百日天下とその後
ナポレオン失脚後、ウィーン会議が開かれて欧州をどのようにするかが話し合われていたが、「会議は踊る、されど進まず」の言葉が示すように各国の利害が絡んで会議は遅々として進まなかった。さらに、フランス王に即位したルイ18世の政治が民衆の不満を買っていた。
1815年、ナポレオンはエルバ島を脱出し、パリに戻って復位を成し遂げる。ナポレオンは自由主義的な新憲法を発布し、自身に批判的な勢力との妥協を試みた。そして、連合国に講和を提案したが拒否され、結局戦争へと進んでいく。しかし、緒戦では勝利したもののイギリス・プロイセンの連合軍にワーテルローの戦いで完敗してナポレオンの復位(百日天下)は幕を閉じることとなる(実際は95日間)。

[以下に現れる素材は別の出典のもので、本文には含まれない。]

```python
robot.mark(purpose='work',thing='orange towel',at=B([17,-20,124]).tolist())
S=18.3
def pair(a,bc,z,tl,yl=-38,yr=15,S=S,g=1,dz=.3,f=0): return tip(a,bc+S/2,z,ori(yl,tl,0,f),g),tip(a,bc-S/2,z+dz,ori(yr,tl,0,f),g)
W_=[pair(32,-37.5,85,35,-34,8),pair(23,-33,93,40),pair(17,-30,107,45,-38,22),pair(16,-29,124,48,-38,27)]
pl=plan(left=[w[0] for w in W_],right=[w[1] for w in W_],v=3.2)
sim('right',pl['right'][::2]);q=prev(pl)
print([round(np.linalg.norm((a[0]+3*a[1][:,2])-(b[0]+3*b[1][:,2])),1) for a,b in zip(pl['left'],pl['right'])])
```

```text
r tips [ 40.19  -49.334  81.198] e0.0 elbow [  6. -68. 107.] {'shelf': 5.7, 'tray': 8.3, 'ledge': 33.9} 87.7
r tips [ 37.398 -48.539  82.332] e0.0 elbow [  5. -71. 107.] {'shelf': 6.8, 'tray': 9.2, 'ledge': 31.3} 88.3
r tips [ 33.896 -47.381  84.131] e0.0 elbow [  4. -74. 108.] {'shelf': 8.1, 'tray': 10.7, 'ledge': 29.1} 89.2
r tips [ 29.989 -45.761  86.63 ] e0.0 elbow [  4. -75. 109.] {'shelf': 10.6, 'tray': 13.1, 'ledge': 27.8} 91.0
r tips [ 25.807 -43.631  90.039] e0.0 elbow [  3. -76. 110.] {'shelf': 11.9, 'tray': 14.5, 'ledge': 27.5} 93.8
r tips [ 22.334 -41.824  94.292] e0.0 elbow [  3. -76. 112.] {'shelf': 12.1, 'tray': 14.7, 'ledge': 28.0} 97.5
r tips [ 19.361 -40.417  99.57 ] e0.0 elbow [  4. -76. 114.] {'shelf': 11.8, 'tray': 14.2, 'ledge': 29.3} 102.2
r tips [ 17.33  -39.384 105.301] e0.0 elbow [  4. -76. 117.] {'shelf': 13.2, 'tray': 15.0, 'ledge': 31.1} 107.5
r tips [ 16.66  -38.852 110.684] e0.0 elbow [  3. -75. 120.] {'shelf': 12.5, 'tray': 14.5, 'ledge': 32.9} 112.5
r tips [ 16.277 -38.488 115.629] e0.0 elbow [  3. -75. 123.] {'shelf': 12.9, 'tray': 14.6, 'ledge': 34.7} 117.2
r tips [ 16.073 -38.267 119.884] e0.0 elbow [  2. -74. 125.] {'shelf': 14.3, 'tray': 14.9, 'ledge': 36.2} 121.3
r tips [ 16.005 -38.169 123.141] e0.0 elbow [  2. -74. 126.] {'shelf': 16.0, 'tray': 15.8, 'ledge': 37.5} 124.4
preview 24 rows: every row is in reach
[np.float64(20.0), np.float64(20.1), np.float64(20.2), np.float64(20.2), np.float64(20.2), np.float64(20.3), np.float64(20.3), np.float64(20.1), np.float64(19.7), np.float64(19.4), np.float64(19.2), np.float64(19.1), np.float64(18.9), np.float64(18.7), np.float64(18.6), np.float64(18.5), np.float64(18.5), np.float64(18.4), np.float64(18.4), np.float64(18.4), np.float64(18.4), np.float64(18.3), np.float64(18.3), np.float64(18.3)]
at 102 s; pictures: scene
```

ナポレオンは再び退位に追い込まれ、アメリカへの亡命も考えたが港の封鎖により断念、最終的にイギリスの軍艦に投降した。彼の処遇をめぐってイギリス政府はウェリントン公の提案を採用し、ナポレオンを大西洋の孤島セントヘレナ島に幽閉した。セントヘレナにおけるナポレオンはパズルを中国人から貰うなりしており、現在でもそれが残されている。
ナポレオンはごく少数の随行者とともに島中央のロングウッドの屋敷で生活した。その屋敷の周囲には多くの歩哨が立ち、ナポレオンの行動を監視した。また、乗馬での散歩も制限され、実質的な監禁生活であった。その中でもナポレオンは随行者に口述筆記させた膨大な回想録を残した(ラス・カーズの『セント・ヘレナ覚書』など)。これらは彼の人生のみならず彼の世界観・歴史観・人生観まで網羅したものであり「ナポレオン伝説」の形成に大きく寄与した。
ナポレオンは特に島の総督ハドソン・ロウの無礼な振る舞いに苦しめられた。彼は誇り高いナポレオンを「ボナパルト将軍」と呼び、腐ったブドウ酒を振舞うなどナポレオンを徹底して愚弄した。また、ナポレオンの体調が悪化していたにもかかわらず主治医を本国に帰国させた。ナポレオンは彼を呪い、「将来、彼の子孫はロウという苗字に赤面することになるだろう」と述べている。
そうした心労も重なってナポレオンの病状は進行し1821年に死去した。彼の遺体は遺言により解剖され、死因としては当時公式には胃癌と発表されたが、ヒ素による暗殺の可能性も指摘されている(彼の死因をめぐる論議については次項で述べる)。その遺骸は1840年にフランスに返還され、現在はパリのオテル・デ・ザンヴァリッド(廃兵院)に葬られている。